Chris Kavan's Movie Review of Nope

Rating of


An Atypical Spectacle
Chris Kavan - wrote on 07/29/22

If nothing else, Jordon Peele is a man not afraid to take chances. Get Out and Us are both films that are made even better by reflecting a lens on modern society. Nope is that same - even if it is a more divisive film - and one that lives up to Peele's idea of spectacle.
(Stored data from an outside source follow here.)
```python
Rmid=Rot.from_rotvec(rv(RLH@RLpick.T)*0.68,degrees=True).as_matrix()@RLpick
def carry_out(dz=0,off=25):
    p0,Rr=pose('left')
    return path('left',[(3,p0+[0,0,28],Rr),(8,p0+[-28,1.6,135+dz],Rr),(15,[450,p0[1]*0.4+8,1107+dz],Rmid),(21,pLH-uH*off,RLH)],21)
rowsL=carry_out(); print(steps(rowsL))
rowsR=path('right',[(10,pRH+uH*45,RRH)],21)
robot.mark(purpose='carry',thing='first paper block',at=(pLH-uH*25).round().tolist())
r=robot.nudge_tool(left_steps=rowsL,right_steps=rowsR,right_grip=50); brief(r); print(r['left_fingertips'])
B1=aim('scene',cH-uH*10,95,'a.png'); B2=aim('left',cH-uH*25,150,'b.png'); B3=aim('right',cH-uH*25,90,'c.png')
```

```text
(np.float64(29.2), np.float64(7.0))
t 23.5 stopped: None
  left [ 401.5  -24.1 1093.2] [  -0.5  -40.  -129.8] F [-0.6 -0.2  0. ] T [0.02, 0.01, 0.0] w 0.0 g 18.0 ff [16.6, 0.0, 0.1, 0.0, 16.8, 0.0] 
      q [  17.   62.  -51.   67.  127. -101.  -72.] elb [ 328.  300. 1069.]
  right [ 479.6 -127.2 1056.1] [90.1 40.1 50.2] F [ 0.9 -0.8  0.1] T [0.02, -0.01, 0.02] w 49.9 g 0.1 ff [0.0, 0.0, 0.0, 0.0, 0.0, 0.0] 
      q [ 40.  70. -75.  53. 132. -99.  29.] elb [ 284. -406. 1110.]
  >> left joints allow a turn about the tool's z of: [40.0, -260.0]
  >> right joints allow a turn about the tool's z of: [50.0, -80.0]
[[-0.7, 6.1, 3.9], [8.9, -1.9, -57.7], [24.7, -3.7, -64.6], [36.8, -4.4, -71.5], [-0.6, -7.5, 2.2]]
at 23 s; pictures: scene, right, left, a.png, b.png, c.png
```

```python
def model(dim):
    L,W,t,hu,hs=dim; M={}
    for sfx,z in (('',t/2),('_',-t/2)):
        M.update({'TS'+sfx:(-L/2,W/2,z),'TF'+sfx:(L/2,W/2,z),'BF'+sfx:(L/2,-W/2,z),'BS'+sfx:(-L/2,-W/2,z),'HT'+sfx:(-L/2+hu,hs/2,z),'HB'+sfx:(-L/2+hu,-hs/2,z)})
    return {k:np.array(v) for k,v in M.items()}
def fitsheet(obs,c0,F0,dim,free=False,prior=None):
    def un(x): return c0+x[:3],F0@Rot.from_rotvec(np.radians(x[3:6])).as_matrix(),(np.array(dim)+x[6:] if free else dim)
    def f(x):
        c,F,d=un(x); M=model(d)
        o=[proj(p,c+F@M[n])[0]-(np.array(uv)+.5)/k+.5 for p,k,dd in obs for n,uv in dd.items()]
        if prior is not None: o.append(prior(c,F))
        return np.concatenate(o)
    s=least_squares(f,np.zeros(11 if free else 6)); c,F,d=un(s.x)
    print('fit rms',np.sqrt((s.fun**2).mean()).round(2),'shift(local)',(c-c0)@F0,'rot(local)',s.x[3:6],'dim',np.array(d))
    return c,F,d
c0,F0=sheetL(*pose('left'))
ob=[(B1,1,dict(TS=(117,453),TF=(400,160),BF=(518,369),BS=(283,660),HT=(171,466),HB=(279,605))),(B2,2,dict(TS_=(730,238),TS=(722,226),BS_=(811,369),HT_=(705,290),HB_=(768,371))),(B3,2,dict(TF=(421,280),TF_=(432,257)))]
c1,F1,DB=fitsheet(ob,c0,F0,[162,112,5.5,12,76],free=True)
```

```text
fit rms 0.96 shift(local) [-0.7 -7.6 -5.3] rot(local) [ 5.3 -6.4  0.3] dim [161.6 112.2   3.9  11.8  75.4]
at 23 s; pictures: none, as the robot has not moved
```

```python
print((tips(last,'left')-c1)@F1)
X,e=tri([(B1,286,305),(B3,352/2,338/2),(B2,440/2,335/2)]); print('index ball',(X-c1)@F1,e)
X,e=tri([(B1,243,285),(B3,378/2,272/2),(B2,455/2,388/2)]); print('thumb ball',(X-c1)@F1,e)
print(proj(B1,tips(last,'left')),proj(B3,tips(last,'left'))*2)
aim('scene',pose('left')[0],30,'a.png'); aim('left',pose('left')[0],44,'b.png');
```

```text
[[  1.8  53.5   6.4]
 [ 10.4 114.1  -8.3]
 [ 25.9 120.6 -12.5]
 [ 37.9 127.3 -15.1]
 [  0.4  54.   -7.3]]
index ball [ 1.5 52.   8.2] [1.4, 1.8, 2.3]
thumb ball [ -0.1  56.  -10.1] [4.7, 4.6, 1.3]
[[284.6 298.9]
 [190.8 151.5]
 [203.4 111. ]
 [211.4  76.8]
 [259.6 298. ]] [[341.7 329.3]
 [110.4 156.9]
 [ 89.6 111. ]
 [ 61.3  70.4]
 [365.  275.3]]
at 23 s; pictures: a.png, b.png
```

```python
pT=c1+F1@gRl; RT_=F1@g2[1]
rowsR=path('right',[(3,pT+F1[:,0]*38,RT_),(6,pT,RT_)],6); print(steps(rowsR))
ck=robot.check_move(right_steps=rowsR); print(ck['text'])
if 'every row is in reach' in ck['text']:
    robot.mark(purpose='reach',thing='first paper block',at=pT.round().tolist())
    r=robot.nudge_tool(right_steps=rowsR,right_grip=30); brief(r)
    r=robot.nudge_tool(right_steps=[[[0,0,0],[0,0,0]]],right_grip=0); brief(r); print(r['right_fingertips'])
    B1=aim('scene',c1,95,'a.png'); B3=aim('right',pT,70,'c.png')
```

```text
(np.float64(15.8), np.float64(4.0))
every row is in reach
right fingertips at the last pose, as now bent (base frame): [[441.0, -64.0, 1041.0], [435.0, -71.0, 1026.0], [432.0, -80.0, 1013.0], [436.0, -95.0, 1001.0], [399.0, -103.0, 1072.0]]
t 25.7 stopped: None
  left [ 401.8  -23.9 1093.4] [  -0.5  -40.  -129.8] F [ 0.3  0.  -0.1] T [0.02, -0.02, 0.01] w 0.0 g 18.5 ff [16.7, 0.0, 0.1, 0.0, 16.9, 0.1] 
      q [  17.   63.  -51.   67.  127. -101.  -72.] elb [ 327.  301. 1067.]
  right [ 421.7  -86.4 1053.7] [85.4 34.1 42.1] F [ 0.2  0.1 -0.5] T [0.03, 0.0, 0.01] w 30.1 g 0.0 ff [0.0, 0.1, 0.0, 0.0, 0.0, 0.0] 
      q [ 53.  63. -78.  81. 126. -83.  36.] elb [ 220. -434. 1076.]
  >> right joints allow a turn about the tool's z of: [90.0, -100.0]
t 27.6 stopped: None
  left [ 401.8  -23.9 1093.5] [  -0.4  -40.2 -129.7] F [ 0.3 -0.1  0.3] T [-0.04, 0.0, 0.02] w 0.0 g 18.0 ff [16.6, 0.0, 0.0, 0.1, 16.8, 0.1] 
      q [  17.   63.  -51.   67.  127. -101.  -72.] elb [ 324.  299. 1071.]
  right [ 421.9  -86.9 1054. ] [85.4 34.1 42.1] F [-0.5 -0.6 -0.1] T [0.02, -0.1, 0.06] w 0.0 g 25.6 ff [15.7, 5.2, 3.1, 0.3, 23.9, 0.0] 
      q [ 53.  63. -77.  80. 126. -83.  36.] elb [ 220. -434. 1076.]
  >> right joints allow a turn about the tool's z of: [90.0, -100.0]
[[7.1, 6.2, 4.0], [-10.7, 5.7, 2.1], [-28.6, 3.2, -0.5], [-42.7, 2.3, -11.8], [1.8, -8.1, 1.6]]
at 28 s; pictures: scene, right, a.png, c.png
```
The spectacle starts off with a bang - a bloody chimp and a gruesome and seemingly random death - but both prove to be part of a much larger story ahead. That story is anchored by Daniel Kaluuya and Keke Palmer, siblings OJ and Emerald who, following that sudden death of their own father, are now the owners of Haywood Hollywood Horses with a lineage that can be traced back to the first true motion picture of a black man riding a horse. But this heritage can only get them so far, and their black-owned ranch is suffering. So much so that OJ has been selling many of his horses to a local western-themed park Jupiter's Claim owned by former child actor Ricky 'Jupe' Park (Steven Yuen). Ricky's biggest claim to fame seems to be surviving a gristly attack on the set of "Gordy's Home" where the chimp on set was set off and killed and/or maimed several of the actors. He even has a secret room with mementos set up like trophies and seems to wistfully recall the SNL episode that referenced the attack.

It isn't long before the Haywoods realize there is something out there - and this something seems to attracted to the horses. Convinced they can get concrete footage of this alien, they go about setting up an elaborate system with some tech help from big-box support Angel Torres (Brandon Perea) and want nothing more than to make a mint with the perfect shot. Even though they have footage of a cloud that never moves and some fleeing images, it's not enough - not even when it becomes apparent that Jupe is also trying to capitalize on the phenomena - and soon the other-worldly creature turns its attention to something besides horses. Unsettled but still seeking their ultimate shot, the trio call up veteran documentarian Antlers Holst (Michael Wincott) to help finally capture the moment they need. This leads to an epic showdown.

Nope is a film about spectacle for sure - when the characters learn that the creature seems to thrive on beings looked at, they turn away - but we, as an audience, keep on watching. And Nope perfectly encapsulates our current unbridled joy of watching screens - Tik Tok, Twitch, Fox News, reality TV, social media in general - we can't look away, even if it hurts us. On the other hand, Nope is also about exploitation - the "Gordy's Home" segment is by far the most disturbing aspects and it goes to show this is what happens when you take advantage of animals and young actors alike. And Jupe, who you would have think learned a valuable lesson, instead amps up the exploitation to the point it endangers not just himself - but those around him. The Haywoods, likewise, only see dollar signs in a dangerous situation and if the end is any indication, will also probably certainly attain their goal. Even the great, gruff Holst - equal parts Quint from Jaws and Werner Herzog, is undone by aiming to get the ultimate "impossible" shot.

As I said, Get Out and Us reveal aspects about life that some may not want to admit are there - but they certainly exist, no matter how hard you wish to ignore them. Nope works in much the same way, through a lens of an alien encounter story - a spectacle if you will - and one that should still make you think, even if it divides audiences along the way.